И правильно! К чему куда-то уходить? Ты же взрослый! Ты нуждаешься в женщине!
Я бы побродил по зоопарку, — пробормотал Георгий, — поиграл в футбол, почитал бы книжки о приключениях…
Ты со мной! — закричала женщина. — Чем тебе не приключение?!
Т-ссс… ноги лупят по мячу, и голоса… люди выясняют, стоит ли засчитывать, не пролетел ли он мимо: где-то неподалеку гоняют в футбол. Я пойду посмотрю. Вы не со мной?
Давай я здесь лягу, и ты меня возьмешь! — предложила женщина. — А затем пойдешь!
Нет, нет… меня зовут.
Никто тебя не зовет! Лишь я к тебе взываю! Навались же на меня — проникни! Задолби! Не смей обижать женщину, разгоревшуюся к тебе лютой страстью! Я же кричу! На помощь! На помощь! Неужели ты не откликнешься?
Мне не до этого, — ответил Георгий.
Ты слюнтяй!… слабак! Ничтожество!
ВОЛОЧА меч, Георгий удаляется от вцепившейся себе в волосы женщины. От меча не земле остается полоса, и Георгий, заметив это, отходит назад и затирает след, чтобы женщина в дальнейшем отправиться за ним не смогла; она думает, что Георгий возвращается к ней и раскрывает объятия. Георгий кладет меч на плечо и торопливо идет — он не оглядывается, переходит на бег, связанные с футболом звуки до него больше не доходят, и Георгий в недоумении мечется у широкой впадины, из которой на его глазах вывинчивается крутящийся стадион. Кручение и вращение усиливаются, Георгий выставляет меч, кидается на подвижную громаду и вылетает на поле.

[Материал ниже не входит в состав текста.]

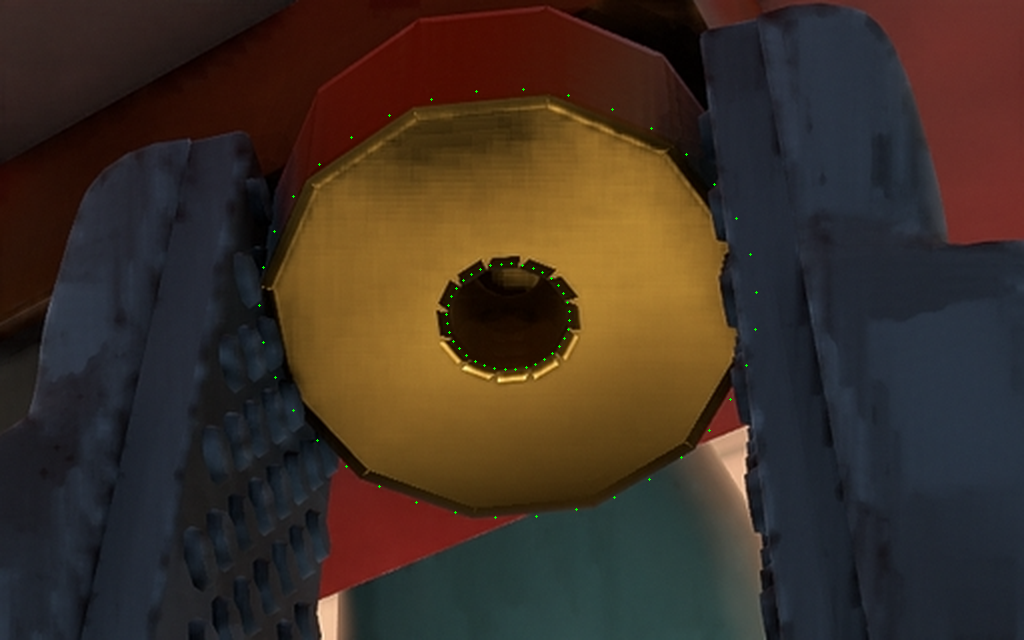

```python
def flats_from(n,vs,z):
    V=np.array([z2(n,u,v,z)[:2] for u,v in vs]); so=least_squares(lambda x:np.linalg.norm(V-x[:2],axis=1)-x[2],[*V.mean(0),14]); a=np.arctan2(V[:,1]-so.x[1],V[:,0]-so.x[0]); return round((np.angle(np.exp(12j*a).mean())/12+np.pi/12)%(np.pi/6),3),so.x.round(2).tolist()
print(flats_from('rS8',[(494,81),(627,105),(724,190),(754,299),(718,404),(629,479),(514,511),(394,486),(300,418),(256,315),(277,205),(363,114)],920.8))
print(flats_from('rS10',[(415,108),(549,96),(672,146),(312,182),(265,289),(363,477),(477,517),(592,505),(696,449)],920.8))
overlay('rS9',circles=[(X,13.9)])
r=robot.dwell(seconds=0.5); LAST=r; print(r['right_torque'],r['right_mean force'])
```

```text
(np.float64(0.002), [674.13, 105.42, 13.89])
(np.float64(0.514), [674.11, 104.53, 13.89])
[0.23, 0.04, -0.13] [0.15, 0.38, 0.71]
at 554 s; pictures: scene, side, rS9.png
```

Тут спокойно, хотя и шумно — с вращающихся вокруг поля трибун нисходит ужасающе громкая лавина слитных воплей; голые тела игроков разных команд окрашены в бирюзовый и малиновый цвет, встречая Георгия, они почтительно встают на одно колено. Сухощавый арбитр в натянутом на длинный судейский парик головном уборе римского папы шепчется в центре поля с двумя своими ассистентами, подтягивающими столь же мешковатые трусы; судьи обмениваеются уверенными кивками. Глядящий на них Георгий не удерживается и тоже кивает.
Арбитр направляется к нему.
Ну и где же вы пропадали? — спросил он. — Без вас у нас тут все просто срывается — без вас. У нас. Вам ясно? Взгляните на трибуны! Они вращаются, и, если вы задержите на них взгляд, у вас закружится голова. У вас меч?
Я опять должен им кого-то убить? — поинтересовался Георгий.
Вы должны пробить, — ответил судья.
Говорите менее иносказательно, — попросил Георгий.
У нас тут не Колизей — с нашей точки зрения. Чтобы сохранить вашу жизнь, вы не обязаны никого убивать. Впрочем, как вам угодно. Фаворитам мы не подсуживаем, секс-услуги не оказываем: мы вас понесем, и вы сами определитесь, что вам здесь надо.
Ничего особенного, — пробормотал Георгий. — Я зашел в футбол пиограть. Думал, тут играют, а у вас, похоже… на что же похоже?
Футбола не будет. В вашем понимании. Мы вас понесем, и вы пробьете: эй! эй!
Чего вы орете? — спросил Георгий.
Я подзываю помощников, — ответил арбитр. — Один я вас не донесу. Вот и они.
Подбежавшие помощники с наскока хватают Георгия за ноги и за плечи; тащить им его неудобно — норовя выскользнуть, Георгий без применения меча извивается в их руках попавшейся в сеть рыбой; в результате нахождения устраивающего всех варианта ситуация нормализуется.
И все-таки мы, как в Колизее, — сказал Георгий.
Вы имеете в виду, в целом? — спросил арбитр.
А вы слышите, что я говорю? Рев трибун не заглушает?
Они приветствуют вас. В силу этого только вы их и слышите. А я слышу вас. И они слышат.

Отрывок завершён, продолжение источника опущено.